Abstract

ABSTRACT Climate change policies are prepared in a power-loaded environment, where different policy actors interact to meet their personal or collective interests. This paper argues that the ‘power interplay’ between actors plays a significant role in shaping and re-shaping climate change policies. We present examples from South Asia (Nepal, India, Bangladesh, and Pakistan) to show how actors’ power interplay at the local, sub-national, national and transboundary levels influences climate change policy-making. We show that negative effects of power interplay are prominent in the climate policy domain of South Asia, including short-termism of local adaptation plans, exclusion of certain policy actors in the policy-making processes, lack of transboundary-level adaptation, and lack of coordination between actors.
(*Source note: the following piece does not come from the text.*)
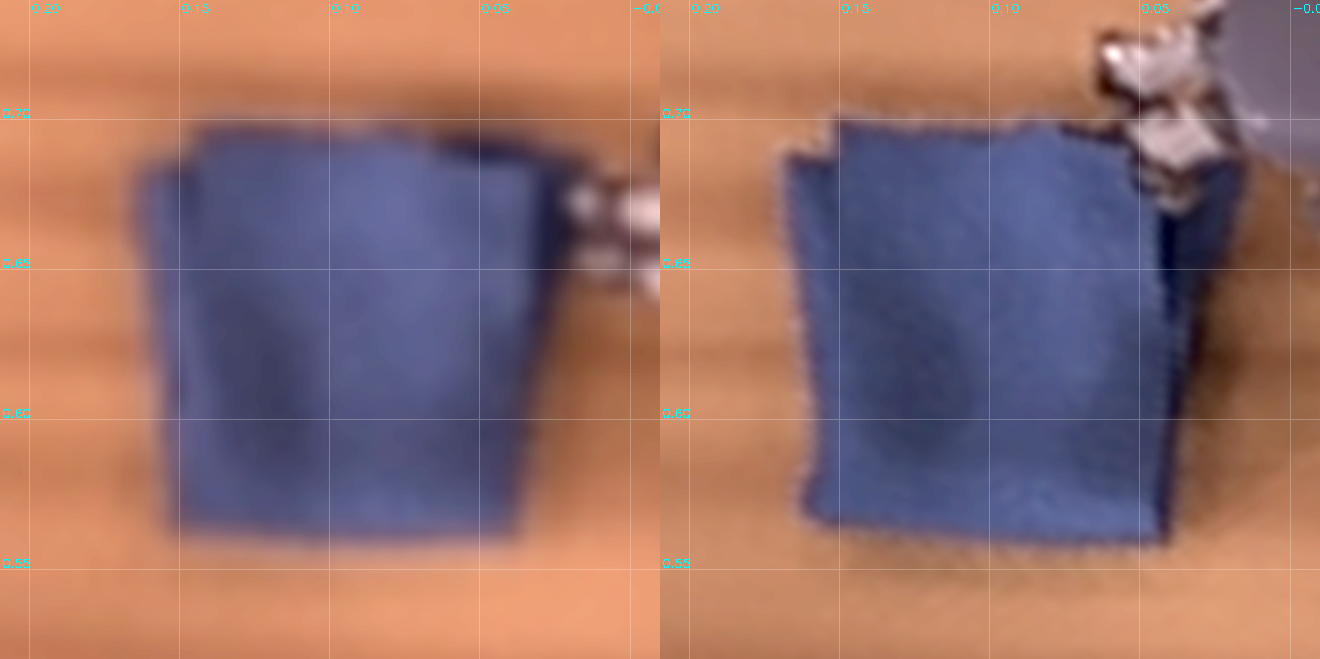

Nuances also exist, such as the state's authority in prioritizing technical solutions, exclusionary design and implementation of climate policies, and an agenda of securitization; these can further marginalize the actors involved in climate change policy processes. The negative effects of power interplay in South Asia can limit the success of on-the-ground implementation of adaptation and mitigation strategies, limit adaptive capacity among communities, and possibly counter the development of a strong climate change solutions space. Lastly, we argue that there are no silver bullet solutions to power asymmetries and appeal to policy actors – in South Asia and elsewhere – to design context-specific and power-sensitive policy-making approaches.